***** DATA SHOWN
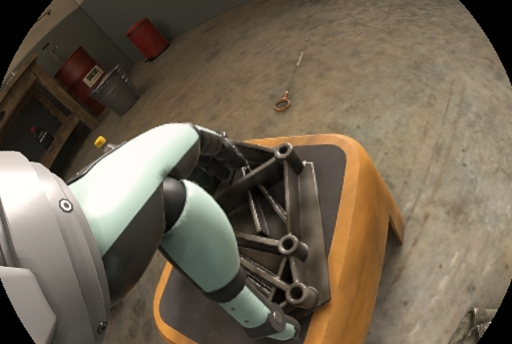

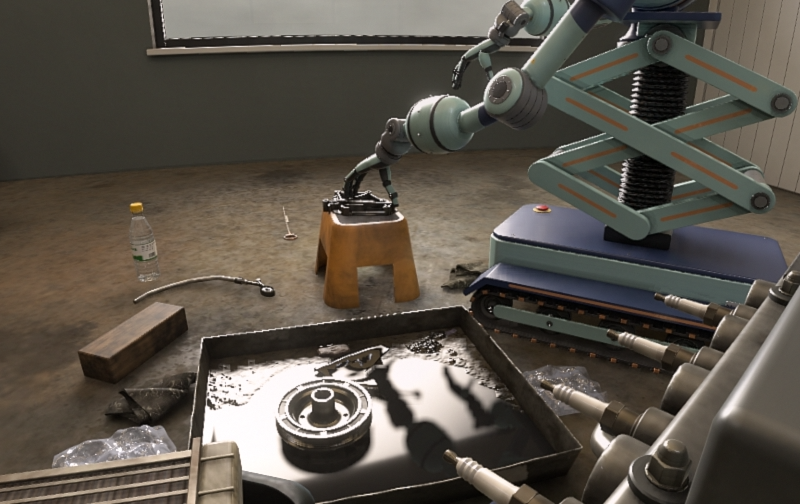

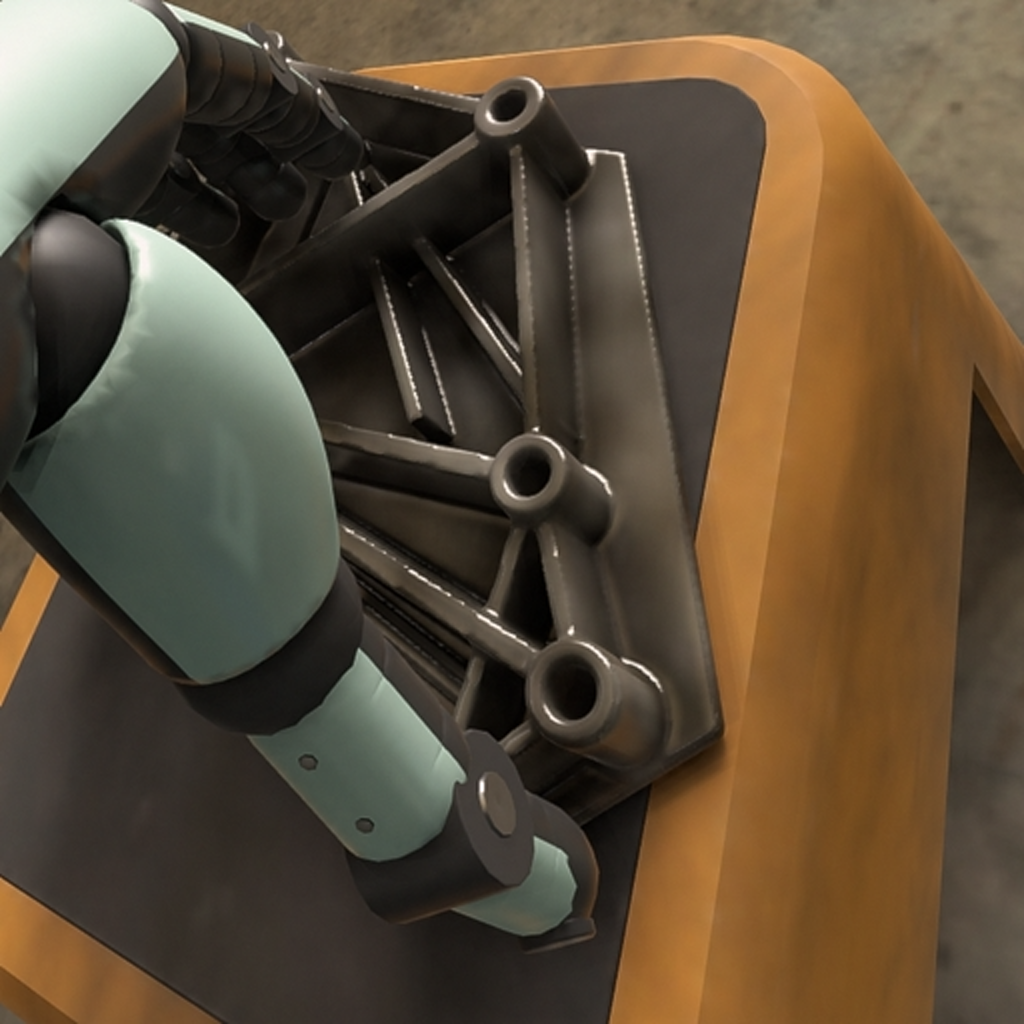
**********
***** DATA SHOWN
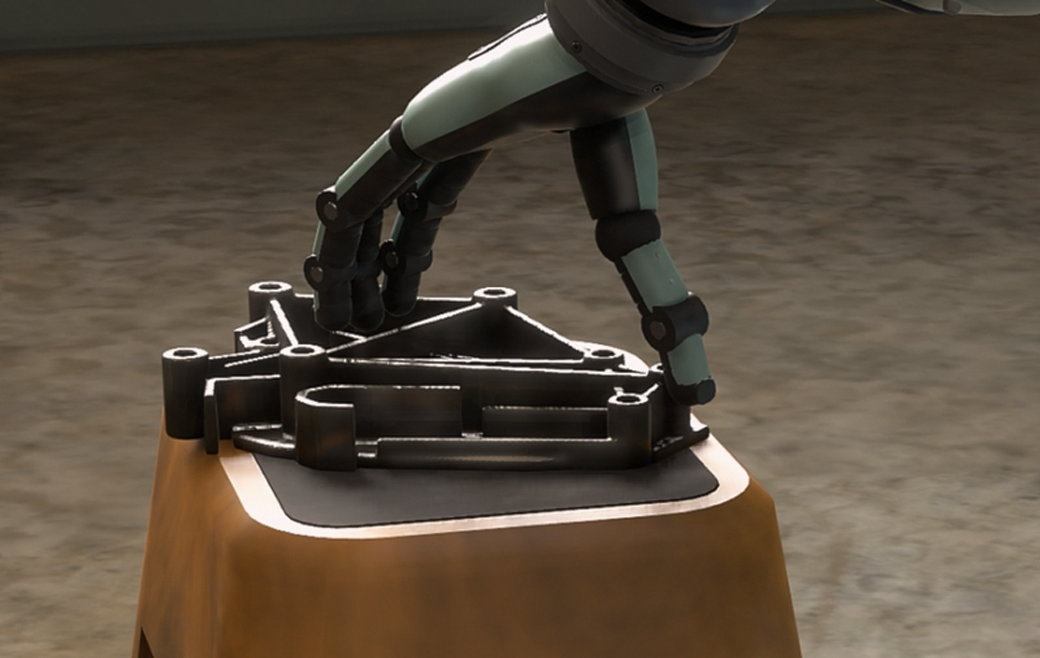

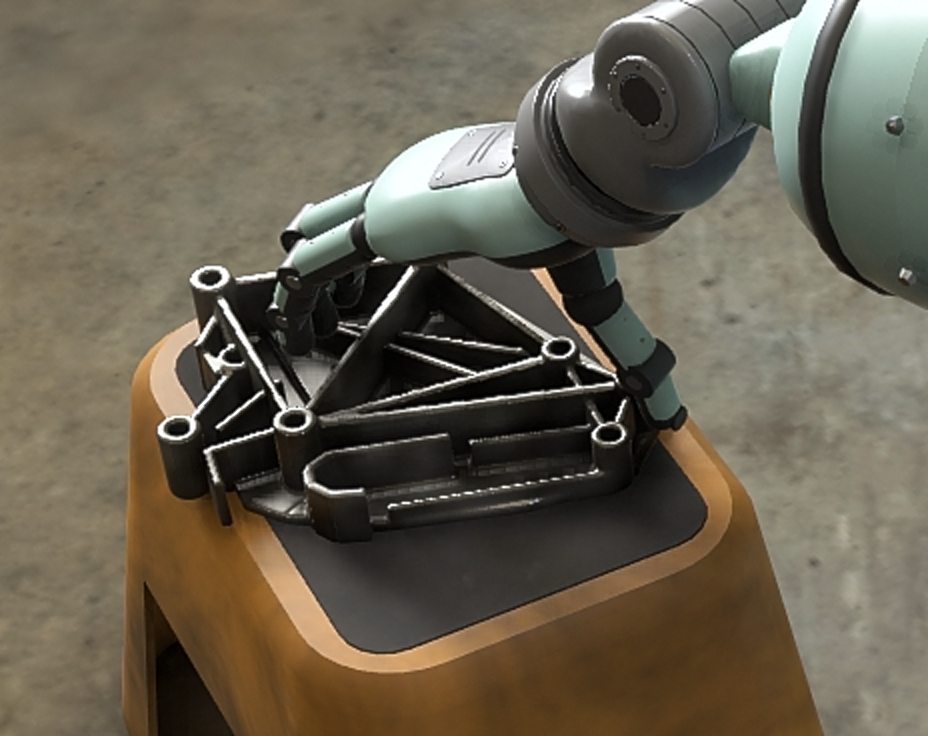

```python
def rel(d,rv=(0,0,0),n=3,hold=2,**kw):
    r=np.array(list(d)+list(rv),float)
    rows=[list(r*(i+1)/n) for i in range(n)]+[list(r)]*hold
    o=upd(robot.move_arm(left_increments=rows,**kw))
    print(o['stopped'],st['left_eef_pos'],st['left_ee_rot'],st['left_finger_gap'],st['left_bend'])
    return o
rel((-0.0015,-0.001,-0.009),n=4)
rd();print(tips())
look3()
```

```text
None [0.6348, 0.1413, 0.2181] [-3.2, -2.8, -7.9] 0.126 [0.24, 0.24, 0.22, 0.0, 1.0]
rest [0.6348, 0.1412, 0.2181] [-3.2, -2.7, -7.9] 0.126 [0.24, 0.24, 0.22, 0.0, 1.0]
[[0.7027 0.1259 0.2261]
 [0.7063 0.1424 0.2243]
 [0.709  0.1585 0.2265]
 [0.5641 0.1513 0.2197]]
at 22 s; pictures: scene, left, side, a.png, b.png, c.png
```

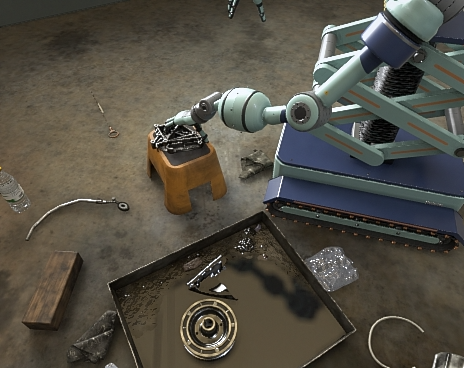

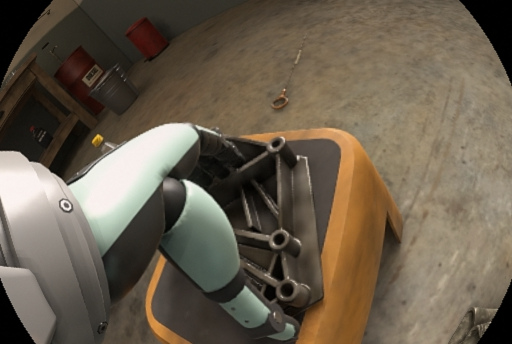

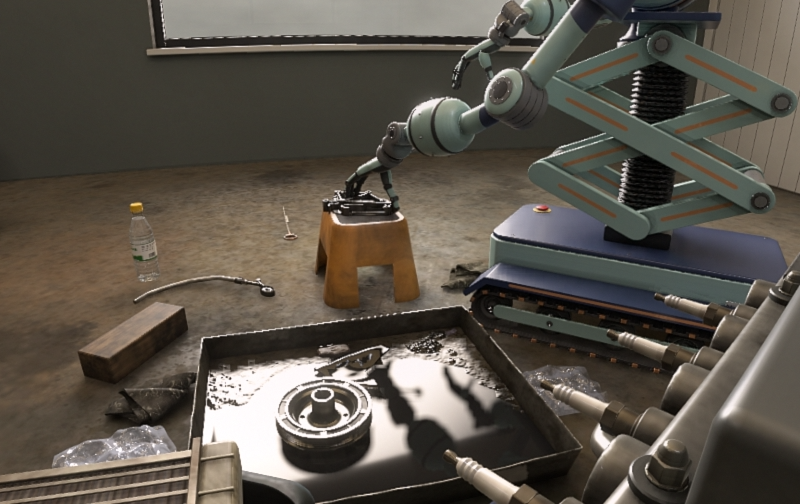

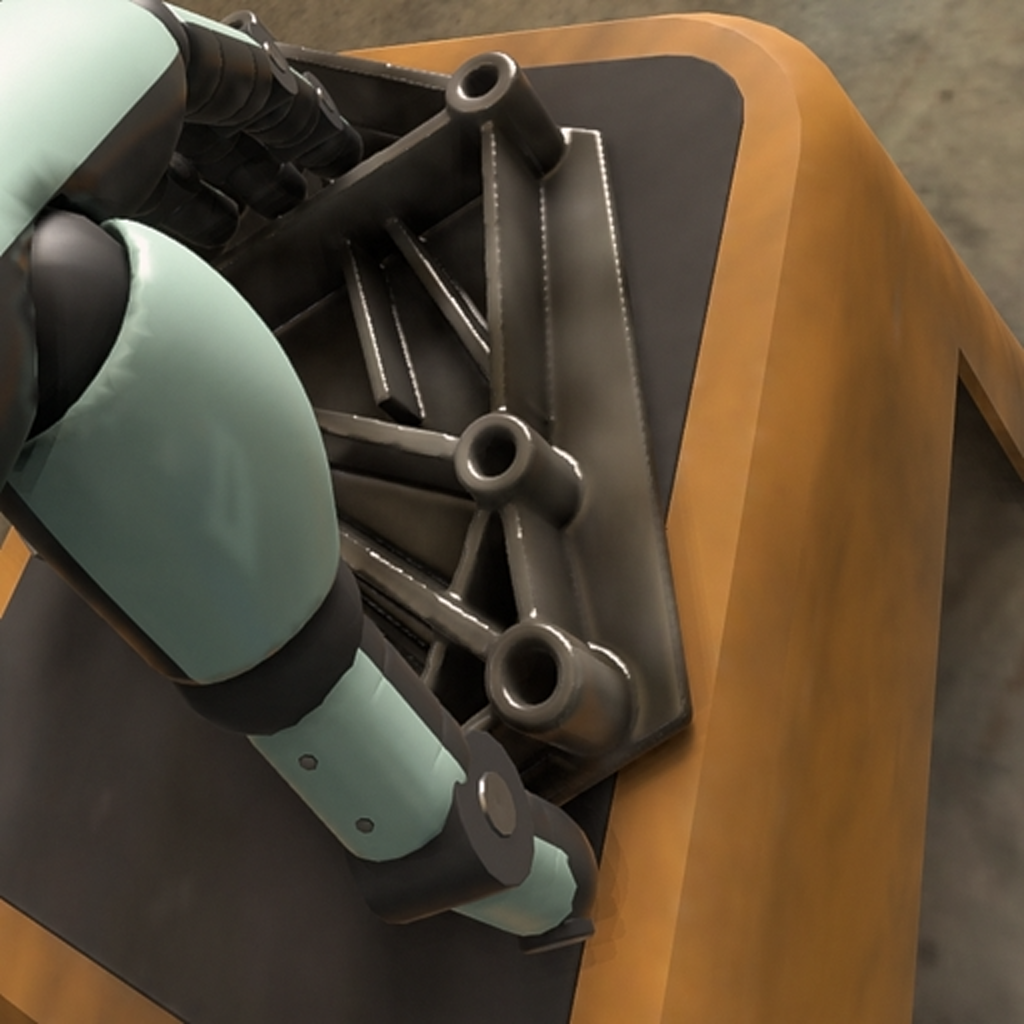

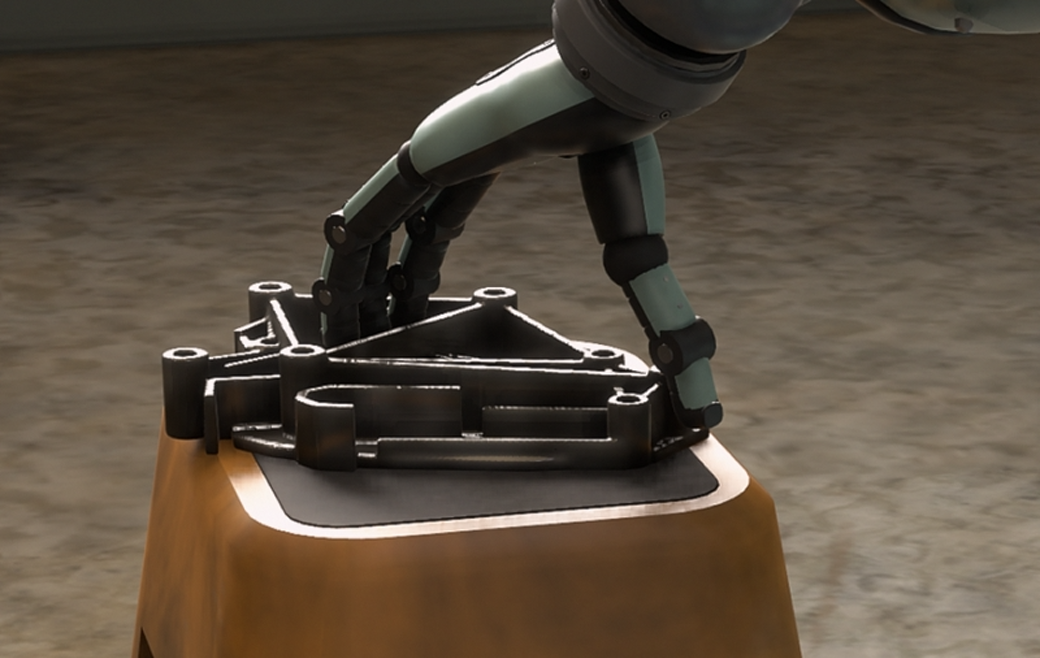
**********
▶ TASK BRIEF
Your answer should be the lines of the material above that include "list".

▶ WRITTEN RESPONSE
    r=np.array(list(d)+list(rv),float)
    rows=[list(r*(i+1)/n) for i in range(n)]+[list(r)]*hold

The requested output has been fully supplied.